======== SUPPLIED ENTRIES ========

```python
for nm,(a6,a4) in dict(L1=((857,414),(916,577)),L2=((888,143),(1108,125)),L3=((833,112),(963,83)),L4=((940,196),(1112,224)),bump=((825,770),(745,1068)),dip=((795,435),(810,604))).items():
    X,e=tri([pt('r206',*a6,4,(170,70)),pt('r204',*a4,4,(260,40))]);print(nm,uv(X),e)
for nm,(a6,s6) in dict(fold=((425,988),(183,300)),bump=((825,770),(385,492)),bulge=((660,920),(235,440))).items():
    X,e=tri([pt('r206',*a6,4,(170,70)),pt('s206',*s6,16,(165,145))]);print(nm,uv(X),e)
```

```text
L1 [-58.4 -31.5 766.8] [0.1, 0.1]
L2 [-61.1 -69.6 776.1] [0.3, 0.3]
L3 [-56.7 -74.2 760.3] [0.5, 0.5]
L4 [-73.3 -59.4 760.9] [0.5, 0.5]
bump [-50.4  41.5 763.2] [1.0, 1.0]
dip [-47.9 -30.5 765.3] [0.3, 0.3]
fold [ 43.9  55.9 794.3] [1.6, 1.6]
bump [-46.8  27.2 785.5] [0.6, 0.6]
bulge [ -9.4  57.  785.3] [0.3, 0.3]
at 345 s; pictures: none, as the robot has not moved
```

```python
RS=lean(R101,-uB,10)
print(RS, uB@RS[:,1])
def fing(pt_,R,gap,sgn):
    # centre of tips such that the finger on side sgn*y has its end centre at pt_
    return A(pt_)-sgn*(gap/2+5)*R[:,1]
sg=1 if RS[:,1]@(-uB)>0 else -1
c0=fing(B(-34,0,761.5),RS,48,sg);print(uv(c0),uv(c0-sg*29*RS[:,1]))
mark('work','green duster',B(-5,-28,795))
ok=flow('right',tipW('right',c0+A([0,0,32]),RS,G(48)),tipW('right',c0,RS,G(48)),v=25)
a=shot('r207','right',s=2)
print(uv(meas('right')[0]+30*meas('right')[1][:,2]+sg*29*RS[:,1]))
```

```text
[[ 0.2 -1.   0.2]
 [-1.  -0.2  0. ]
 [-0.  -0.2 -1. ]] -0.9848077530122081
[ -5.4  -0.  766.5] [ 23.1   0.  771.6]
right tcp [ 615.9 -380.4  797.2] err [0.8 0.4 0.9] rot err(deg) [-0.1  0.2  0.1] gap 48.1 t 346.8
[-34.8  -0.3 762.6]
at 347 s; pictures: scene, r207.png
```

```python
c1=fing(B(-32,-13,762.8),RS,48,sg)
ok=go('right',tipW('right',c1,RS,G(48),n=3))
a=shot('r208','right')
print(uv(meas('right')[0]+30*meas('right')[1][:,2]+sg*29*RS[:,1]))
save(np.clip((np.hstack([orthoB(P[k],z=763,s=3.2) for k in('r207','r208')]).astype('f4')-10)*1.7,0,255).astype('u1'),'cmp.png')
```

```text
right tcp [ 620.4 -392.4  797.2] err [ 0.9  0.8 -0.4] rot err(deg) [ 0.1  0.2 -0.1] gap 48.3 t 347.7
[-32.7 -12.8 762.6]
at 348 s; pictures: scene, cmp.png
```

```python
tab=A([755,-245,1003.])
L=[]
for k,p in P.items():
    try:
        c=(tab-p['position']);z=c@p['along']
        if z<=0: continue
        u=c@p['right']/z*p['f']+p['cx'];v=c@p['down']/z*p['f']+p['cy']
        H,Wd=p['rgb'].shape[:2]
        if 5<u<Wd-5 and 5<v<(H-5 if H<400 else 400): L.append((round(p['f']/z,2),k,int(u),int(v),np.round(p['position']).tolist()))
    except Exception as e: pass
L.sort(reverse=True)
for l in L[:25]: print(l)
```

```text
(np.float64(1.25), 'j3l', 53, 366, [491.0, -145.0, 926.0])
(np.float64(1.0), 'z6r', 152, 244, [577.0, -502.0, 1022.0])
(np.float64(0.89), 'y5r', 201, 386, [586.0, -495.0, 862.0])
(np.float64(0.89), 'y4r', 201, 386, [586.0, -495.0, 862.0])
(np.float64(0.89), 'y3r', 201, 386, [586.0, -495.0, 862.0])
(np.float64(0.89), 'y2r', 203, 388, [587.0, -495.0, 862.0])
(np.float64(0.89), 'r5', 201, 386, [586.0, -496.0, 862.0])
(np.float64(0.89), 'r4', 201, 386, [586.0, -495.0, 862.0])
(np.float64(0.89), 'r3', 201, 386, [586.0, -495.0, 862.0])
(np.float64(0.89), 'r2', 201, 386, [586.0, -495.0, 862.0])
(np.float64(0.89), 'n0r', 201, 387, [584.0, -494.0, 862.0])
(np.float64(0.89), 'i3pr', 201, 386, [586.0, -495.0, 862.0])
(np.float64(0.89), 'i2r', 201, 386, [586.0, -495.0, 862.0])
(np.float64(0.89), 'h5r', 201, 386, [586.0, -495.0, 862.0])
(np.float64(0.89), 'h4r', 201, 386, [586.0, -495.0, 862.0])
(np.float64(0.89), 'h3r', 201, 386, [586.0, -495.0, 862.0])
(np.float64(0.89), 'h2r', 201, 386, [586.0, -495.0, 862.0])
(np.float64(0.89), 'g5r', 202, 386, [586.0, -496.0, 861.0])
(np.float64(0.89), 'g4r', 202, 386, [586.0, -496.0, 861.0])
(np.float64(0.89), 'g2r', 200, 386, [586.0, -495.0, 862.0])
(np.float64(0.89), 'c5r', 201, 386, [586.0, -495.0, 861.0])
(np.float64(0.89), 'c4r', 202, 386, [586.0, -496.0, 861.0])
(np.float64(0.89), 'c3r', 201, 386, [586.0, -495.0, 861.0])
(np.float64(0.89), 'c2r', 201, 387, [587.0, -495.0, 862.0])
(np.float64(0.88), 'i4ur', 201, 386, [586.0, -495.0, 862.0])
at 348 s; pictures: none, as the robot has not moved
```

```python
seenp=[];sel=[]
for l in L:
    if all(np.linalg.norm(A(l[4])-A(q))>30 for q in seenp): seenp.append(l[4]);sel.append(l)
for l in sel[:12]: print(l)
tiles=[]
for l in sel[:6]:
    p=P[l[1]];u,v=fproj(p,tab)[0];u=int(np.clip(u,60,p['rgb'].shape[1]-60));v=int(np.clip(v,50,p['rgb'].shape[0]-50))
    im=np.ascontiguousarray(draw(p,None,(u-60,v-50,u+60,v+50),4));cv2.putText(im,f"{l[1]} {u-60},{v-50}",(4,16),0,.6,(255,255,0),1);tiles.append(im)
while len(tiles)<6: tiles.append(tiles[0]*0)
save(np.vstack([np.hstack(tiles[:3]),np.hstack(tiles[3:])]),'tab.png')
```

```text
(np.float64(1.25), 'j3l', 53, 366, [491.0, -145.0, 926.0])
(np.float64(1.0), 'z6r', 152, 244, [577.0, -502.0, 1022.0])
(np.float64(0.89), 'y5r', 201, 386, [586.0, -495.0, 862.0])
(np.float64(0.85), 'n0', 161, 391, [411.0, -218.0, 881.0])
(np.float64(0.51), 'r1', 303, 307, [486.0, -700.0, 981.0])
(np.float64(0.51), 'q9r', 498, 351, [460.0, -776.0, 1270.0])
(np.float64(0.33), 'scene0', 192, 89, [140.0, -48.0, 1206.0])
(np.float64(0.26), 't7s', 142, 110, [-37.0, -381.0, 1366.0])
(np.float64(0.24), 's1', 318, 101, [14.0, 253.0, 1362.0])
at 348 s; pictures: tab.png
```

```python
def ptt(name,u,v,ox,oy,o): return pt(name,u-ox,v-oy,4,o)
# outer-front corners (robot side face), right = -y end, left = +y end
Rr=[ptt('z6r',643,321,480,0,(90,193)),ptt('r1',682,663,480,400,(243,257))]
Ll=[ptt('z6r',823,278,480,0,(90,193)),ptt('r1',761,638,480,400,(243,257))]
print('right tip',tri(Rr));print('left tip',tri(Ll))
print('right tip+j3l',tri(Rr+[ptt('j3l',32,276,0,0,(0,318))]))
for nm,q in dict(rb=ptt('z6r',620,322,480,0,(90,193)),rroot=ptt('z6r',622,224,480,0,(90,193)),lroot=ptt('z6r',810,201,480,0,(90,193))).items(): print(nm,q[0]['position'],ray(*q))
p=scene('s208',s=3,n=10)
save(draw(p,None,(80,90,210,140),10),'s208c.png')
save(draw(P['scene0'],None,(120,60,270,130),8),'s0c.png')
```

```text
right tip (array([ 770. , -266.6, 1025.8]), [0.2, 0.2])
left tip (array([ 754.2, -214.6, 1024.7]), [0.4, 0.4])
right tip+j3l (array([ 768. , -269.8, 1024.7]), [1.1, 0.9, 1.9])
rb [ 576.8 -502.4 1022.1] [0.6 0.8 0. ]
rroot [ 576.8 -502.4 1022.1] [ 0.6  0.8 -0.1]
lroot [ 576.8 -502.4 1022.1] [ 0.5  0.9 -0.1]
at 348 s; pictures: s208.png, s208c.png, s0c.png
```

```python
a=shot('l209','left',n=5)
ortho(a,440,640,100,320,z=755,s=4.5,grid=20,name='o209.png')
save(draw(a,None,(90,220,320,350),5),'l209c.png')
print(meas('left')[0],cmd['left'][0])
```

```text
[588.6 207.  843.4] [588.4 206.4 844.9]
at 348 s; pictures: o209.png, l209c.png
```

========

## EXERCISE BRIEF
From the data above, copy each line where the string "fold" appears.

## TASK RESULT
for nm,(a6,s6) in dict(fold=((425,988),(183,300)),bump=((825,770),(385,492)),bulge=((660,920),(235,440))).items():
fold [ 43.9  55.9 794.3] [1.6, 1.6]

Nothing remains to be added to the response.